While the bill itself is not pro-Russian by any stretch, the West’s shrill reaction to it is, ironically, benefitting Moscow. The 2008 Russo-Georgian war solidified Georgia’s loss of the northern regions of Abkhazia and South Ossetia, or around one-fifth of its internationally recognized territory. Georgia has since pursued a careful, nuanced foreign policy that tries to balance its goal of Western integration with the overriding imperative of not being sucked into another ruinous war with Russia. This reflects the preferences of the Georgian people, who overwhelmingly want to resolve the question of Abkhazia’s status through negotiations, not force.

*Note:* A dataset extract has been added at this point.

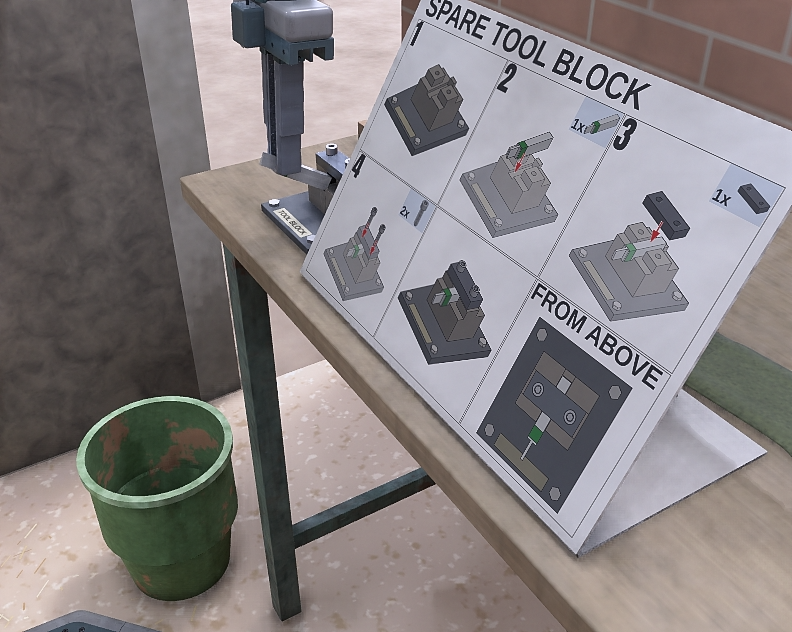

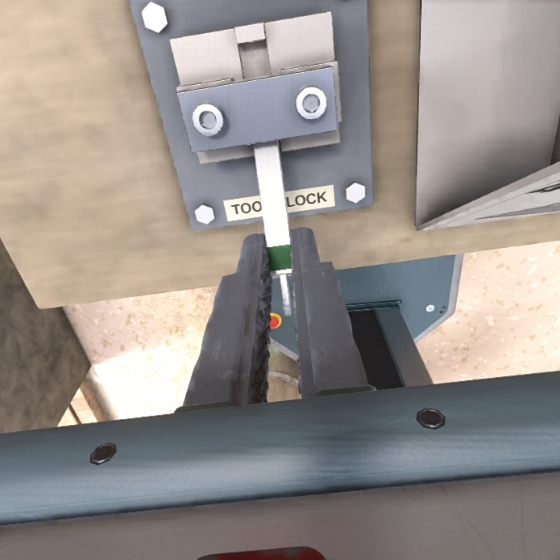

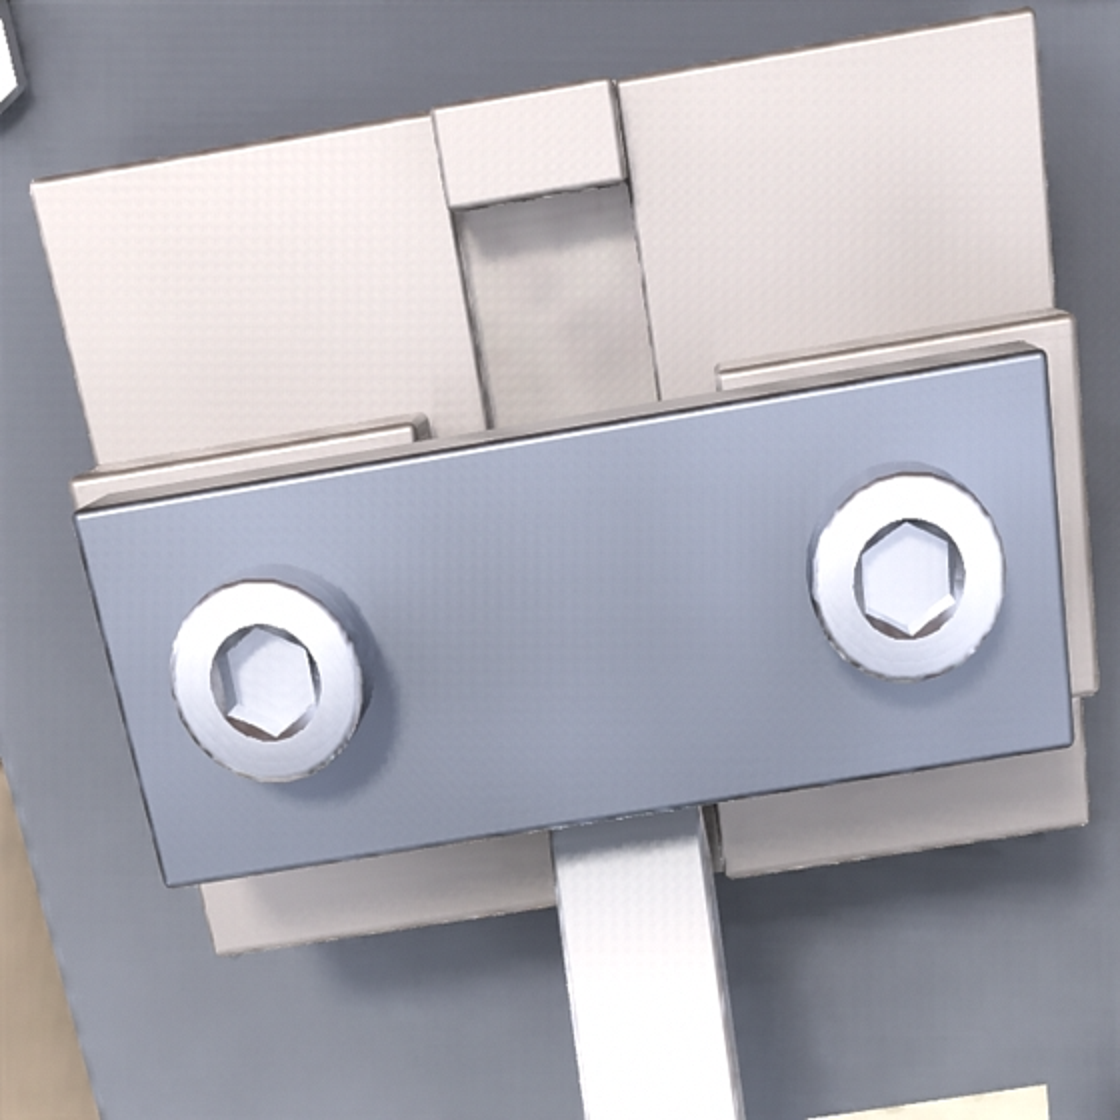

Georgian officials stuck to their measured neutrality following Russia’s 2022 invasion of Ukraine, flatly refusing what they described as Kyiv’s requests to open a second front against Russia. The backlash to this foreign influence bill represents a culmination of Western and Ukrainian frustrations with Georgia’s continued insistence on maintaining a passive, neutral stance toward Russia. But this kind of retaliation, and the deeper punitive measures proposed in the Senate bill, do not incentivize Georgian Dream to reverse course on their Russia policy. Instead, they only serve to reaffirm Georgian Prime Minister Irakli Kobakhidze’s suspicions that Georgia is being dragged by the West into open conflict with Russia. If pushed far enough by Western threats of punishment, it is not difficult to see Georgian Dream officials taking additional steps toward normalizing relations with Russia as a way of counterbalancing the West. Politically well-connected Russian media outlet Kommersant has already floated the idea that there may be space for a potential compromise between Moscow and Tbilisi whereby Abkhazia is reintegrated into Georgia as part of a confederation arrangement. These whispers of a settlement, which have gotten so loud that Abkhazian authorities felt compelled to recently comment on them, should worry Western proponents of a maximum-pressure strategy against Georgian Dream.
The West’s heavy-handed attempts to pressure Georgian lawmakers into abandoning the law and adopting a more confrontational stance toward Russia are not only ineffective and counterproductive, but, ironically, underscore Georgian Dream’s argument about the need to curb foreign influence in the country’s domestic politics. Indeed, attempts by a group of larger, much wealthier countries to exercise veto power over the Georgian government’s ability to regulate the activities of NGOs within its territory runs counter to the basic principles of state sovereignty and self-determination. It is even more problematic when great powers intervene in this way to thwart the passage of a law that would potentially limit their own ability to indirectly shape another country’s domestic politics, suggesting a degree of cynical self-interest that belies the democratizing agenda at the heart of Western opposition to this law.
Georgia’s NGO bill is not a gauntlet thrown down before the West, nor is it a declaration of affinity for Russia. Indeed, Georgian Dream has not abandoned EU accession as a long-term aspiration and is still seeking to cooperate with the U.S. and EU across a wide range of economic, political, and security topics. Attempts by some U.S. and EU leaders to cast the law as a civilizational choice between Russian-aligned autocracy and Western liberal democracy distort the bill’s contents, misread the Georgian government’s underlying intentions, and, if taken to their policy conclusions, risk facilitating the Russo-Georgian convergence they are meant to prevent.